Because of the social benefits, I think there’s a case for investing in social networking infrastructure. The question is what specific projects would produce the social benefits in excess of private? This is tricky. For instance, a better advertising system would benefit Facebook privately, but it would also enable them to capture more value which would spill-over into greater social benefits. There are both social and private benefits to most investments. We need to find the projects which at some point Facebook will stop investing because they do not produce private benefits, even though they produce social ones.

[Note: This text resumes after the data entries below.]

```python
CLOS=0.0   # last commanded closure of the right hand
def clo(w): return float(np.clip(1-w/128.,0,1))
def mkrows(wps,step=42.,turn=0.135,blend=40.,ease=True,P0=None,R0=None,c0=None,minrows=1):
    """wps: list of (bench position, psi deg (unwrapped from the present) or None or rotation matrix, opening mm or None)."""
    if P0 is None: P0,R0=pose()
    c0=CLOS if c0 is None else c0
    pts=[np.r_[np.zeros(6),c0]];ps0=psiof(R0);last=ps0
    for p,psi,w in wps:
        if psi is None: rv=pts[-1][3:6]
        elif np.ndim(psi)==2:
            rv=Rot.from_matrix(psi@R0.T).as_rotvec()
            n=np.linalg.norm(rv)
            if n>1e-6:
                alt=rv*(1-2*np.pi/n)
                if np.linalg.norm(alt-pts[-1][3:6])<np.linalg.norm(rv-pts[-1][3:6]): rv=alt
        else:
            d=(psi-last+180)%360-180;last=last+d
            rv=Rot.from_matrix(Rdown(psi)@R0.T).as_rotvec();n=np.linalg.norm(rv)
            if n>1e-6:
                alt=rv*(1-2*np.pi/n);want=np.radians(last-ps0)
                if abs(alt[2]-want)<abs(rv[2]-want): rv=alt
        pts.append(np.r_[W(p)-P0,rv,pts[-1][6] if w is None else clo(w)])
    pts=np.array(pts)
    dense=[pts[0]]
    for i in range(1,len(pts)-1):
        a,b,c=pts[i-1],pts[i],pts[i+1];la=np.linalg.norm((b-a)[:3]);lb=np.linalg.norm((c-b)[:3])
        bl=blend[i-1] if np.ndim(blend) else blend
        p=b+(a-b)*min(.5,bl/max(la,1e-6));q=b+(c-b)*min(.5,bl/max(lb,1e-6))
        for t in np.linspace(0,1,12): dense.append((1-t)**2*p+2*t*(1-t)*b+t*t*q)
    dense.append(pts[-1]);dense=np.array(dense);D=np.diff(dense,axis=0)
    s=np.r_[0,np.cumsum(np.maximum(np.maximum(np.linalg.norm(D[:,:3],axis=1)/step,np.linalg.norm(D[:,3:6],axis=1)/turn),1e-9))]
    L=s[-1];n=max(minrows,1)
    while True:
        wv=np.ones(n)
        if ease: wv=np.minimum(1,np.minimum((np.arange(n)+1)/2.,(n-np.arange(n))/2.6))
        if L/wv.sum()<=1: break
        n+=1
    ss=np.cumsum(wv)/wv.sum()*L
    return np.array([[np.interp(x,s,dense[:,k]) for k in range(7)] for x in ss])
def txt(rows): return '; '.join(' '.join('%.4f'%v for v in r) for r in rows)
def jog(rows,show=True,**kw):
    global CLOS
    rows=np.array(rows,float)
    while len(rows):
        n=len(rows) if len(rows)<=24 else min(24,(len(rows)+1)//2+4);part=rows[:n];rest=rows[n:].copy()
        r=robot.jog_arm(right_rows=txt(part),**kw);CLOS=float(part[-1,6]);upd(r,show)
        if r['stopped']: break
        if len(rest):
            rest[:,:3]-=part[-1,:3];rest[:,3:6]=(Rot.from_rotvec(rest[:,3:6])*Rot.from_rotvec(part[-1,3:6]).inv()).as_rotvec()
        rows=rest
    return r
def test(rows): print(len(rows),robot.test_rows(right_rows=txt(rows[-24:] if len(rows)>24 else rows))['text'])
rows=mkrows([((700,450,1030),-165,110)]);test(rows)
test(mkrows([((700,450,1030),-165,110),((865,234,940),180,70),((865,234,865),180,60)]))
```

Worthwhile projects could include: 

  •  Expand Facebook activity amongst US-based population: Facebook is making most of its investments internationally where its core 18-35 year old, well educated audience can be tapped. In the US, its penetration rate is about 20%. However, there would be social benefits to increasing adoption of Facebook amongst older, less-educated and minority demographics in the United States. The US government could fund a program whose payouts are contingent upon Facebook gaining adoption in these groups.
     
  • Enhance Facebook functionality to support greater democratic engagement. The influence of Facebook in the 2008 election was immense.  I can imagine great social benefits, for instance, of receiving activity streams of one’s local member of Congress (so-and-so voted Nay on proposed bill) or being able to signal your political positions to local Congresspeople right on Facebook. These produce social benefits, but aren’t likely at the top of Facebook’s private investment list.
     
  • Fund Facebook’s development of free tools which enable local public schools and services to join and communicate with social networks. In most climates, these tools could be privately supplied. But in today’s economic climate, local schools and services are halting technology investments across the board. A good solution is for the federal government to subsidize both the development and marketing of these tools.

Of course, in these proposals the government is picking Facebook as a platform over MySpace, Live, Bebo. This raises fairness issues, but there’s no reason to believe that the government should have to invest in every social network. It has the responsibility to invest in projects which offer the greatest social returns per $.